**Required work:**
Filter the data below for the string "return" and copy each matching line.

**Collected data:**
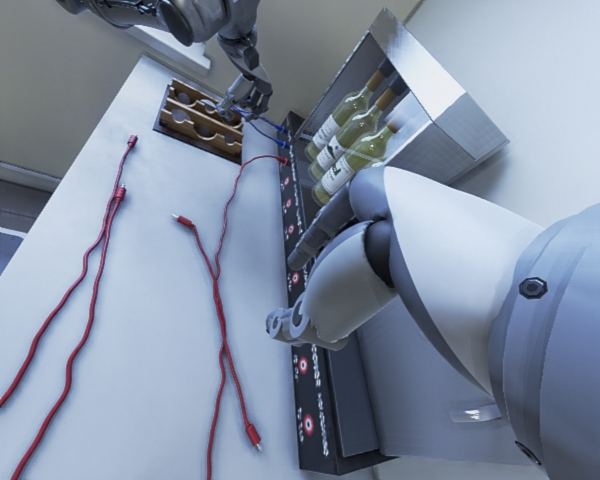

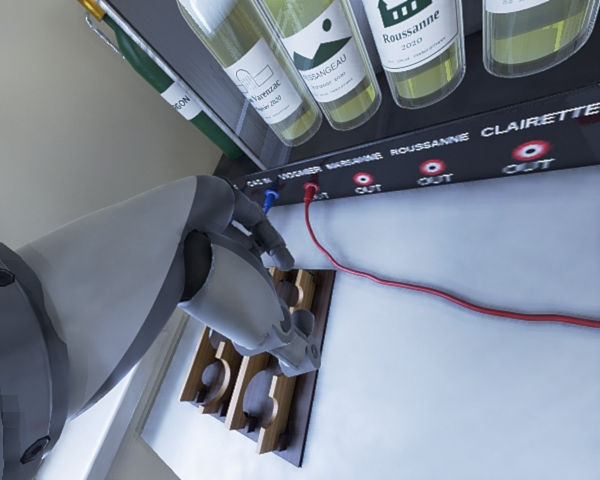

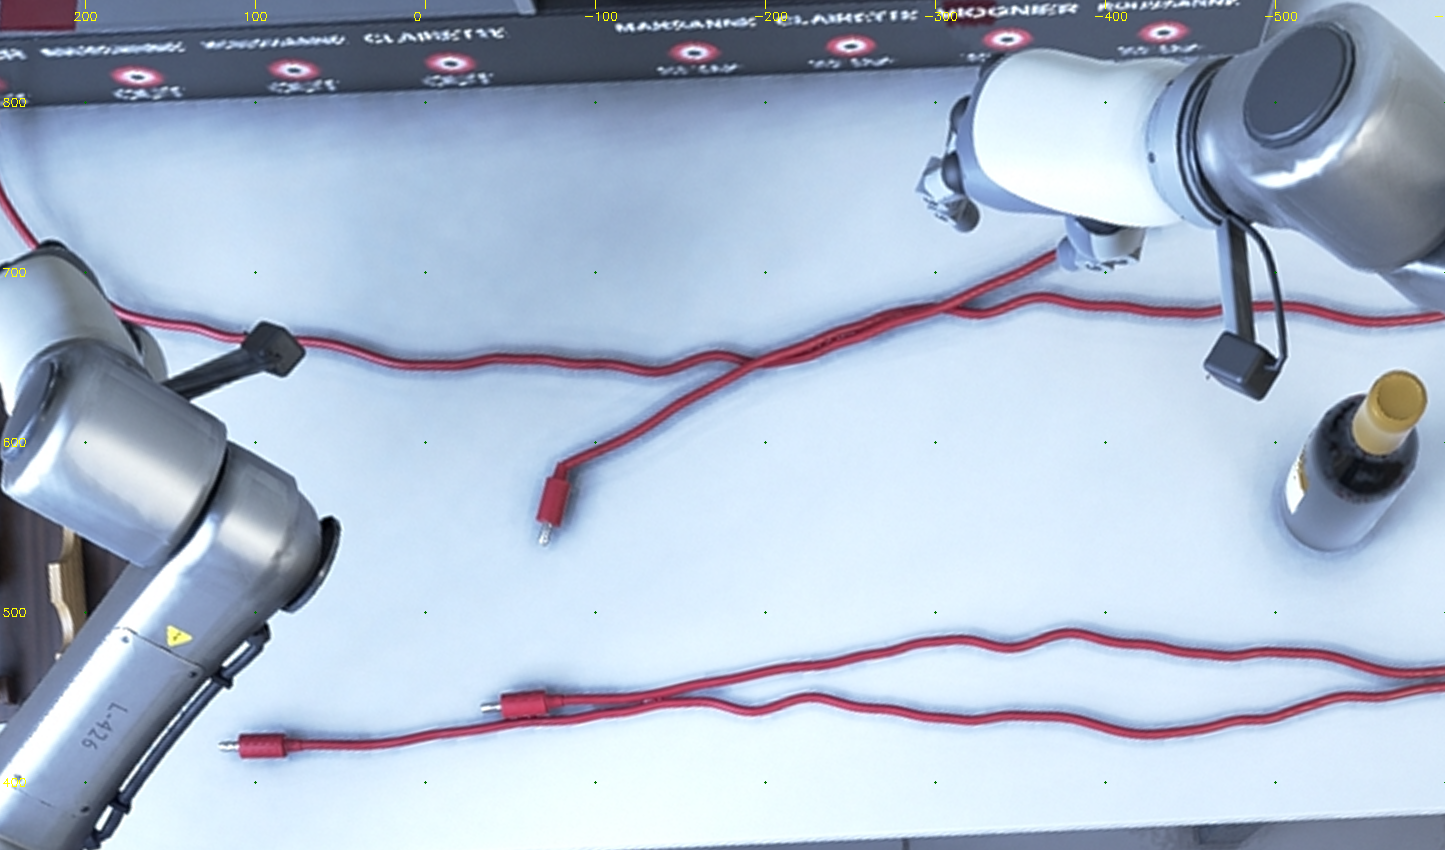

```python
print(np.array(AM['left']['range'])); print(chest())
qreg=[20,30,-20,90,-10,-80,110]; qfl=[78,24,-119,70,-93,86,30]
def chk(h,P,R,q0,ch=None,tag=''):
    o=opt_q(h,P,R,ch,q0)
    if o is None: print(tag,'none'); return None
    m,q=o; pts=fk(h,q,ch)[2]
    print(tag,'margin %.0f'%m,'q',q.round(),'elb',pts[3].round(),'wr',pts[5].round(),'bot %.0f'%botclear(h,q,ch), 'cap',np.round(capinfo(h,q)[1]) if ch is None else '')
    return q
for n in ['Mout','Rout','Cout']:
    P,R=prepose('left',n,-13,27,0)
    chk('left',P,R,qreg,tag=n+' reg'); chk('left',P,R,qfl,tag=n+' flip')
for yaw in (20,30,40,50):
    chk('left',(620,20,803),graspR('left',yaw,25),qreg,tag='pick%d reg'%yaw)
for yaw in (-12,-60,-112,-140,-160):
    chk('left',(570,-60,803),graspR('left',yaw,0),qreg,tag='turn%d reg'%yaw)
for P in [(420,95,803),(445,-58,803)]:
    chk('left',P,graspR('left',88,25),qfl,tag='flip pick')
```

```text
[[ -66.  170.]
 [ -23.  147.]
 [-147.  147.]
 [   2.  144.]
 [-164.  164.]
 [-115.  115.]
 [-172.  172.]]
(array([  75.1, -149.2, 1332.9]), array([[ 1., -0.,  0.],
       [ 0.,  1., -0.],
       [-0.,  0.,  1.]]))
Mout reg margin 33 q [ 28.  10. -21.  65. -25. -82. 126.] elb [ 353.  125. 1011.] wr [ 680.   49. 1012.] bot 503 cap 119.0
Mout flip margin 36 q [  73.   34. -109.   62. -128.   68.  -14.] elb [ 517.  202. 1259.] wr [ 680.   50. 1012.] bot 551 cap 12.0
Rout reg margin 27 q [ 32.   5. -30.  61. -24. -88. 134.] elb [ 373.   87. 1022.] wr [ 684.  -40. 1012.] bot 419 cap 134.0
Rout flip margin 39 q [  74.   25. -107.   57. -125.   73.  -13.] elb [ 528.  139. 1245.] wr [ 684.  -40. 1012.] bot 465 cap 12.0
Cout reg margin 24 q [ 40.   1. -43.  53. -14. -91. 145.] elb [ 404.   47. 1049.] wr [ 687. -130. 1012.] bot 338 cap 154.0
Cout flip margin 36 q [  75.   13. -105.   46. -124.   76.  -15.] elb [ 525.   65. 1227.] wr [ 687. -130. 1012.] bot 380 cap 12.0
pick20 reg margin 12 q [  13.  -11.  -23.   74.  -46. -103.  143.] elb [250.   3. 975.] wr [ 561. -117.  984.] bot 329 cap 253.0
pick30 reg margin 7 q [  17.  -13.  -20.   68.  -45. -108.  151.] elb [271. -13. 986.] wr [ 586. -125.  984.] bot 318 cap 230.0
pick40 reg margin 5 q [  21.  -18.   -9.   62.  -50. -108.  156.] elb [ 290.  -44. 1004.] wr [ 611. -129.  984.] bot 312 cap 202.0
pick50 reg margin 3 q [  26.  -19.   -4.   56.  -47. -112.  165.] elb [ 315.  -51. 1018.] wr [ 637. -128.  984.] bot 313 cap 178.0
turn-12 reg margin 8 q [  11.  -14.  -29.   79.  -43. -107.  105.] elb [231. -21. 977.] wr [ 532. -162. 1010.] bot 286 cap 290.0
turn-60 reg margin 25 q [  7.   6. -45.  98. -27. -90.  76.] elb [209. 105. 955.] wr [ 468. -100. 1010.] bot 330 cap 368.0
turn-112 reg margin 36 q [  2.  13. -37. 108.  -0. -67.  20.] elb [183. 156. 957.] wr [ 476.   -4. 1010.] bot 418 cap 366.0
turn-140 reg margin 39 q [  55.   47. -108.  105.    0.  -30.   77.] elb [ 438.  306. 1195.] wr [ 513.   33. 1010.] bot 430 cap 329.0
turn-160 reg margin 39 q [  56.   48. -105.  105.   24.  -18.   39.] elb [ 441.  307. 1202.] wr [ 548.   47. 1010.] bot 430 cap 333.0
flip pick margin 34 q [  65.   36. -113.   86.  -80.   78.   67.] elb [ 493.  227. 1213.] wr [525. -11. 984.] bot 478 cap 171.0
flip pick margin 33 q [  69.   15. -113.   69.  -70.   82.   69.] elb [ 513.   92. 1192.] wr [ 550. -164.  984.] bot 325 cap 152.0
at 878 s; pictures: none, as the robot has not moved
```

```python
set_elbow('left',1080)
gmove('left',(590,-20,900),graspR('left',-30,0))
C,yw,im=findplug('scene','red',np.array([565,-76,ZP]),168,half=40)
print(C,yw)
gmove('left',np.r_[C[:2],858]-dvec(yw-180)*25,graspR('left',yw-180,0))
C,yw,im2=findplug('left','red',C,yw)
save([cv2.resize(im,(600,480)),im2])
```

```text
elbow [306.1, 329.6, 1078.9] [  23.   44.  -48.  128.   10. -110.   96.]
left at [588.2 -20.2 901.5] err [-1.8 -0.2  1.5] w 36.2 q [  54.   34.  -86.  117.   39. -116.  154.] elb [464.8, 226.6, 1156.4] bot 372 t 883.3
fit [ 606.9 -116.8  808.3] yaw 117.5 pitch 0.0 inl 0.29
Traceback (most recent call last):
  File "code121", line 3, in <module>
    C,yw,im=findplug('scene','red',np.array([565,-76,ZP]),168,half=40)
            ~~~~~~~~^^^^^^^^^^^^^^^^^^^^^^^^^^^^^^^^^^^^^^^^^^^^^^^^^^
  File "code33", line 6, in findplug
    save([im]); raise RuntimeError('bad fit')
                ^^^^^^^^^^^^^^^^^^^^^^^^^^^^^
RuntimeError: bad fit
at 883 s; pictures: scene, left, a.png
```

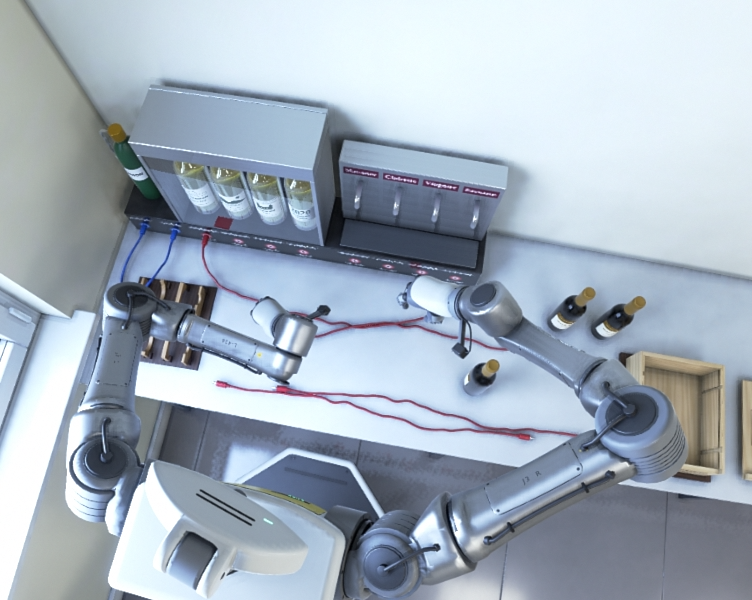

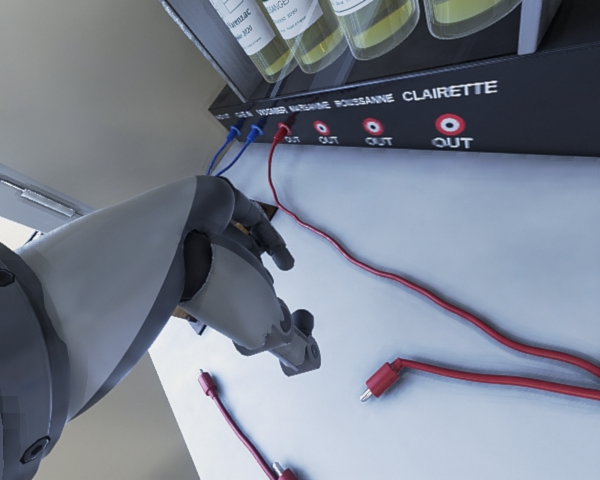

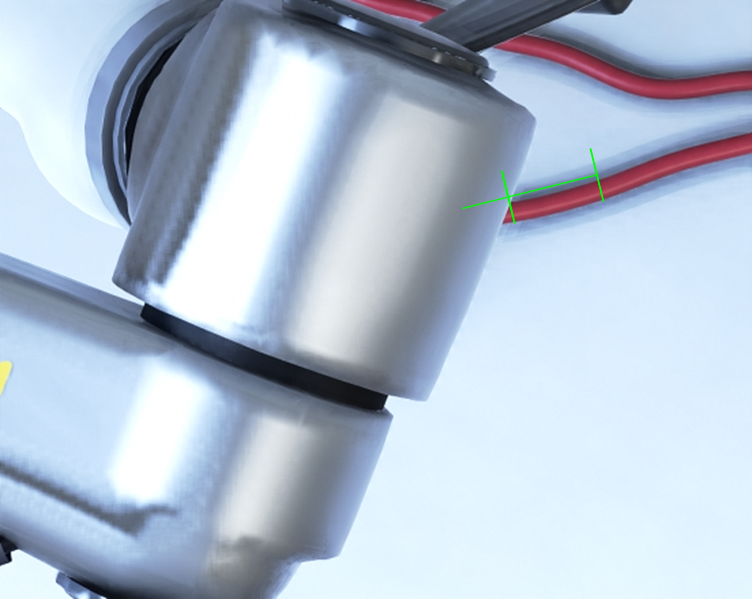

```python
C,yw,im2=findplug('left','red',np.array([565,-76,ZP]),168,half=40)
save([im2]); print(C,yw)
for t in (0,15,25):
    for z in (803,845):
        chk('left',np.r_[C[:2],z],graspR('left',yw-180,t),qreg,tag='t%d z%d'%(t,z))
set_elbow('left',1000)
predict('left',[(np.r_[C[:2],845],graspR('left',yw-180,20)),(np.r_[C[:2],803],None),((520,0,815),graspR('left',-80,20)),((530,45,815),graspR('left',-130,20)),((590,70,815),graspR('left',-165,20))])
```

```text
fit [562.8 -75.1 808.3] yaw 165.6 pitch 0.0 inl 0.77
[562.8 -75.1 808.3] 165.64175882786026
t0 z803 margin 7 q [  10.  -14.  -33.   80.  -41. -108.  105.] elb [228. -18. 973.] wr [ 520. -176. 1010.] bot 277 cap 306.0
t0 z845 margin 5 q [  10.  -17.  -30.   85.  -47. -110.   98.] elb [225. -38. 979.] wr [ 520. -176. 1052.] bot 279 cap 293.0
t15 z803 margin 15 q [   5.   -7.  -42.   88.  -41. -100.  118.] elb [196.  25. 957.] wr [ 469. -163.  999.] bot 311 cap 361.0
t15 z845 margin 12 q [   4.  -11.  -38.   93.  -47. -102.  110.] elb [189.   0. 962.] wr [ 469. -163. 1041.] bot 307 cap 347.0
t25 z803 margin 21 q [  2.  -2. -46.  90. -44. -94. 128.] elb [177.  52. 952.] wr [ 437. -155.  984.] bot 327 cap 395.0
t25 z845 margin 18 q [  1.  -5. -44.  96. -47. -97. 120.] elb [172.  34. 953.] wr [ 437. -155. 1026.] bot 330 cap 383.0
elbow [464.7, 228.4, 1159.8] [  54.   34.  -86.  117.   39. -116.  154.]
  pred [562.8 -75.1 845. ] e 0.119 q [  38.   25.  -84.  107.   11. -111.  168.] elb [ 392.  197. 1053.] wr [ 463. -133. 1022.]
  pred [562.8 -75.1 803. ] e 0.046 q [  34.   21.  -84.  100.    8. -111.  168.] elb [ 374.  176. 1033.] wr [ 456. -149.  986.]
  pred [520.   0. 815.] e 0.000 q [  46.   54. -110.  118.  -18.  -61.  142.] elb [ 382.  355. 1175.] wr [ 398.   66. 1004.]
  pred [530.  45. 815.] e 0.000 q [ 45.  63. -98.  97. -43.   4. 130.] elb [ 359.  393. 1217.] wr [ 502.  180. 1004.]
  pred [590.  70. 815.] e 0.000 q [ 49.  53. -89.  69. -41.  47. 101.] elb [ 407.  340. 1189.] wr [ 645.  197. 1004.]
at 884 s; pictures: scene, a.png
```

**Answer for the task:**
    if o is None: print(tag,'none'); return None
    return q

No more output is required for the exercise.